那形銷骨立的模樣,便是他瞧著,都有些可憐。
“可有得治?”
花明正陷在自己的思緒裡,便聽見逢熙的聲音忽然傳來。
“這……只能先調理著夫人的身子。”花明思索了片刻,便道。
那一次的難産,秋果雖是撿回了一條命,卻也傷了自己的根本,如今,已不單單是日後能否生育的問題了。
逢熙點了點頭:“那便麻煩你了,你一定要替我……治好她。”
花明其實不單單是有一身的好廚藝,他更為出色的,還是他的醫術。
只是這麼多年蟄伏於皇宮之中,他一直隱藏著罷了。
花明忙應道:“殿下放心,奴才一定盡心盡力。”
“流雲。”逢熙頷首,隨後便對著不遠處喚了一聲。
一抹黑影驀地出現,對著逢熙彎腰行禮:“主子。”
“派人送花明回宮。”逢熙簡短道。
流雲點頭:“是。”
待花明離開後,逢熙方才站起身來,往書房裡走。
冷淡的月光灑在他的肩頭,泛著淡淡的光華,襯著他如玉的側臉,更顯清雋出塵。
推開書房的門,逢熙走進去,便看見童玉然已經懶散地坐在書案後的椅子上,手裡正玩兒這一直毛筆,顯然是已經等候多時了。
“起來。
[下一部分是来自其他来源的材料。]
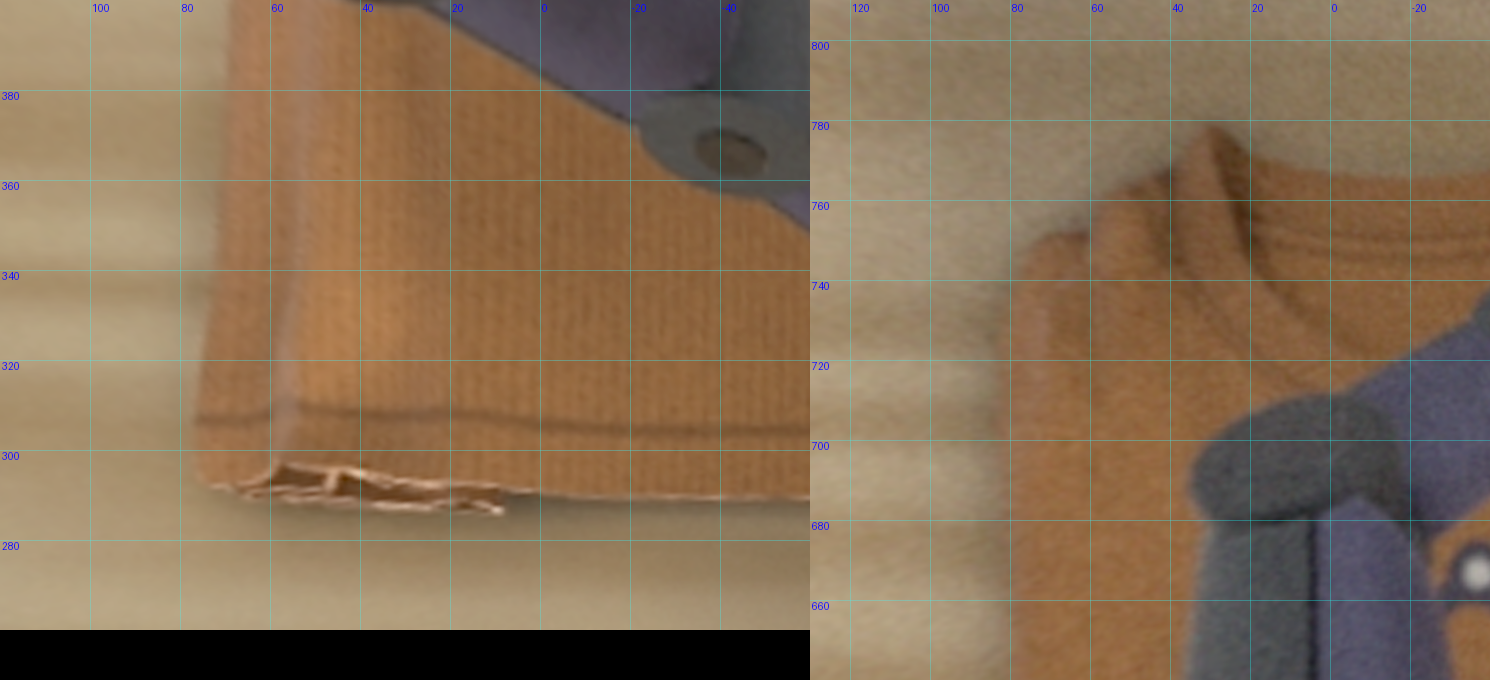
”門扉掩上,逢熙看著他,薄唇輕啟。
童玉然一見他,當下便站起身來,挺胸抬頭,看似十分規矩。
只見他對逢熙笑了笑:“殿下……”
“越澤那裡可有訊息?”逢熙別過臉,顯然是有些嫌棄他那傻兮兮的樣子。
一提正事,童玉然頓時正經了幾分,他忙道:“請殿下放心,前日越澤還曾傳過書信給臣,北疆一切都好,達丹國暫無異動。”
逢熙頷首,一雙墨色眼瞳之中光華深邃:“我已經不想再等了,劉叔玉的死期,也該定下了。”
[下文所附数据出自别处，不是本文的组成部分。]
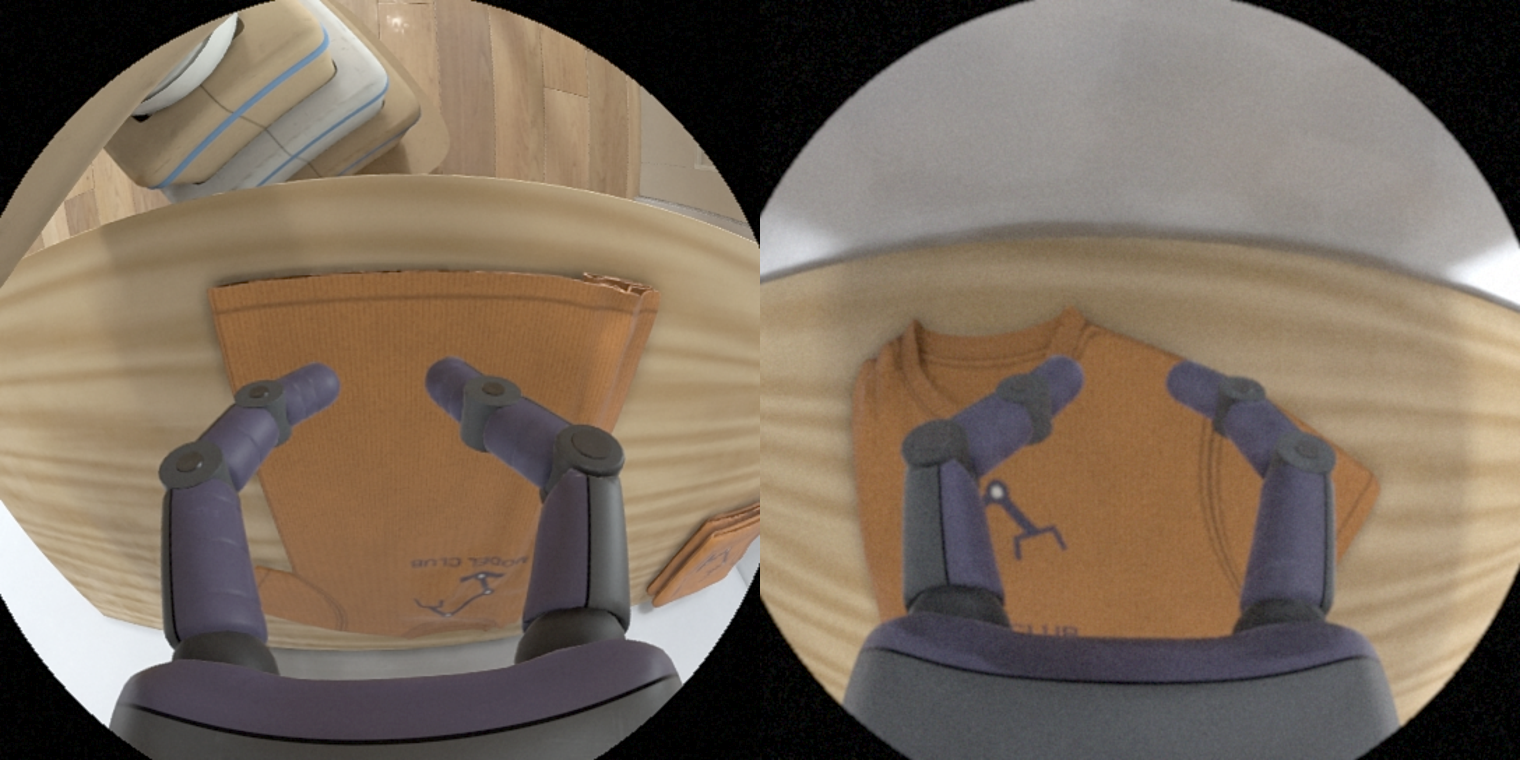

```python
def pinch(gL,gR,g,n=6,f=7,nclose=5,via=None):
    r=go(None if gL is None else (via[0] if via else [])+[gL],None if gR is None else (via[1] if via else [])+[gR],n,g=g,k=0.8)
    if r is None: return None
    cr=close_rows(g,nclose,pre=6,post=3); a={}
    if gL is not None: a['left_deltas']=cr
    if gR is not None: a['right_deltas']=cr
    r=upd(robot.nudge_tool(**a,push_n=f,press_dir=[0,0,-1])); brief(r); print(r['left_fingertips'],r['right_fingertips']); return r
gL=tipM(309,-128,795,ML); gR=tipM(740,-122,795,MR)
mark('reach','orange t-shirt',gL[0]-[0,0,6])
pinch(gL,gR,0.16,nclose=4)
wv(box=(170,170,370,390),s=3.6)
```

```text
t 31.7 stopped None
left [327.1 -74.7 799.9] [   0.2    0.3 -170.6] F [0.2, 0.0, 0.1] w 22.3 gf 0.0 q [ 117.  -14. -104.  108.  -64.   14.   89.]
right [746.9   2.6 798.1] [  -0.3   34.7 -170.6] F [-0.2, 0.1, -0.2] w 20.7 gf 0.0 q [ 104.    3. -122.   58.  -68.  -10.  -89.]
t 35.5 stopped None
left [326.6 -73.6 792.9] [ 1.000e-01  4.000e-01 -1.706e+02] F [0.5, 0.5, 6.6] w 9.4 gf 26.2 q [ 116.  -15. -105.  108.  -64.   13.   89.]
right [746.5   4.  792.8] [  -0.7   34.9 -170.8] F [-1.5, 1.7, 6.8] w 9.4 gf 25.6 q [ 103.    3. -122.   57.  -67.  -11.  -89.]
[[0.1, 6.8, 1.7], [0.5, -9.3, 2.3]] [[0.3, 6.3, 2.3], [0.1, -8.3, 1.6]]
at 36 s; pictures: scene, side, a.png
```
童玉然聽罷,面上露出一抹驚喜的笑容:“殿下!您終於要出手啦?”
逢熙薄唇微微一彎:“怎麼?你很期待?”
童玉然甩了甩自己那一頭的小辮子,精神抖擻,就像是一隻大型犬似的:“臣早就想教訓這老匹夫了!”
逢熙聞言,便點了點頭,嗓音清冷:“好,此事便交給你來做。”
“殿下!此話可當真?”童玉然驚喜萬分。
“前提是,你不準沖動行事,打亂我的計劃。”逢熙眯了眯眼,語氣裡透著些威脅。
童玉然有些尷尬地撓了撓後腦勺,頓時有些萎靡:“是是是,殿下放心罷……”
隨後,他又像是想起了什麼似的,便又問道:“那麼殿下,皇後呢?她又該如何處置?”
聽童玉然提起葉如梔,逢熙先是一怔,略微思索了片刻,才道:“先不動她,沒有必要。”